Tiger Woods announced Tuesday that he will make his return to professional golf at the Masters in Augusta, Georgia on April 8.
For CBS, it was a hole-in-one.
The network, which will broadcast the final two rounds of the tournament, can expect record ratings. Tiger’s first Masters win — in 1997 — garnered a 14.1 rating during the final round, with "an estimated 43 million viewers tuned to all or part of the broadcast." And back then, Woods wasn’t carrying a sex scandal in his bag.
Don’t think CBS doesn’t know it. Sean McManus, CBS News and sports president, told reporters last week that Woods’ return to golf "will be the biggest media event other than the Obama inauguration in the past 10 or 15 years."
For CBS, Woods will have to make first the cut to play the weekend, and he almost certainly will. (In 15 years of playing the Masters, he only missed it once, in 1996.)
"The Masters is where I won my first major, and I view this tournament with great respect,” Woods said in a statement posted on his Web site. “After a long and necessary time away from the game, I feel like I’m ready to start my season at Augusta.”
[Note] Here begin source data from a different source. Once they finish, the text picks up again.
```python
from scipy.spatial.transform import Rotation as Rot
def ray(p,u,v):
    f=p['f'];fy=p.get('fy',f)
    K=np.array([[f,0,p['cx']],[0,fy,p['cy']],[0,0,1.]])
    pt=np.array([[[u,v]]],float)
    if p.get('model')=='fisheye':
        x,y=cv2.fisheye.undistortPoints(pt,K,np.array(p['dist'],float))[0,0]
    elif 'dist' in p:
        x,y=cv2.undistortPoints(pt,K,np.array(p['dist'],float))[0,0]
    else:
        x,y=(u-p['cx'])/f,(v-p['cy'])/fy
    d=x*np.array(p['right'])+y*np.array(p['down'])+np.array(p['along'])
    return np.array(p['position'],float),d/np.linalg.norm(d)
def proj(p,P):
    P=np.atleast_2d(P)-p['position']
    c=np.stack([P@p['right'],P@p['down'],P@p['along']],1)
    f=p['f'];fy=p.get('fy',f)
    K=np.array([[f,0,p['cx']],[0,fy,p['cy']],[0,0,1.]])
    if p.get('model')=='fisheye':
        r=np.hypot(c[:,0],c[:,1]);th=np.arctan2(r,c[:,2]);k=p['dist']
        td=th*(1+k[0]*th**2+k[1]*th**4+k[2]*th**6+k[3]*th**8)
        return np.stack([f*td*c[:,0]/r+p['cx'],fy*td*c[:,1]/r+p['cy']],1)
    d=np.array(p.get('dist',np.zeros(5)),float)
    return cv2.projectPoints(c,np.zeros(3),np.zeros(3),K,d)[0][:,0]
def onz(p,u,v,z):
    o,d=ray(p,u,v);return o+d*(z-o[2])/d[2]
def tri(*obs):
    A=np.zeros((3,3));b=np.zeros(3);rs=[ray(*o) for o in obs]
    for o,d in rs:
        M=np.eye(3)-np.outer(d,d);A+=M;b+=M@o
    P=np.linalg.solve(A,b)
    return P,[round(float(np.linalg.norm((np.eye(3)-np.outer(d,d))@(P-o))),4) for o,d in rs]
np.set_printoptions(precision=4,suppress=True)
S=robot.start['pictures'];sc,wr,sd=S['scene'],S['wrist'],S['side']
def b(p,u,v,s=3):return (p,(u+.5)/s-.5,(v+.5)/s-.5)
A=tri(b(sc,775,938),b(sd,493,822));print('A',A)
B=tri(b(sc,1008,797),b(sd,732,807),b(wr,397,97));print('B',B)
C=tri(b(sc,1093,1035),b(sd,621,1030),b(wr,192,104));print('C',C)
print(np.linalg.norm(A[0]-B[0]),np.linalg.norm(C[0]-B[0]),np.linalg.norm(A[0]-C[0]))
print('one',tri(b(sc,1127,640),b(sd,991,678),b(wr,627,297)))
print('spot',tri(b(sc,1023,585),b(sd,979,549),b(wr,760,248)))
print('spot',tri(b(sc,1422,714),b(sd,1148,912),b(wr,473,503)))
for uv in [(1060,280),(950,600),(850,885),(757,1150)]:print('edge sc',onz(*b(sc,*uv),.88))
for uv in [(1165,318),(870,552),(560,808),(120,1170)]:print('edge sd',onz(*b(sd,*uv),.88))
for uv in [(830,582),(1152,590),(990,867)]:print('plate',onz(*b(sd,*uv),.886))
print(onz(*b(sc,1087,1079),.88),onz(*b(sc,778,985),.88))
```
That Woods would select the Masters to make his return — following the sex scandal that reverberated throughout the sports and tabloid world for months — makes perfect sense. Media credentials are extremely limited at the tournament, and the galleries are known to be among the sport’s most reserved and polite. (The club has been known to pull badges from hecklers.)
And Woods, who hasn’t played since November, has never missed the Masters in 15 years since turning pro. He’s won the tournament four times.
"I have undergone almost two months of inpatient therapy, and I am continuing my treatment,” Woods continued. “Although I’m returning to competition, I still have a lot of work to do in my personal life.”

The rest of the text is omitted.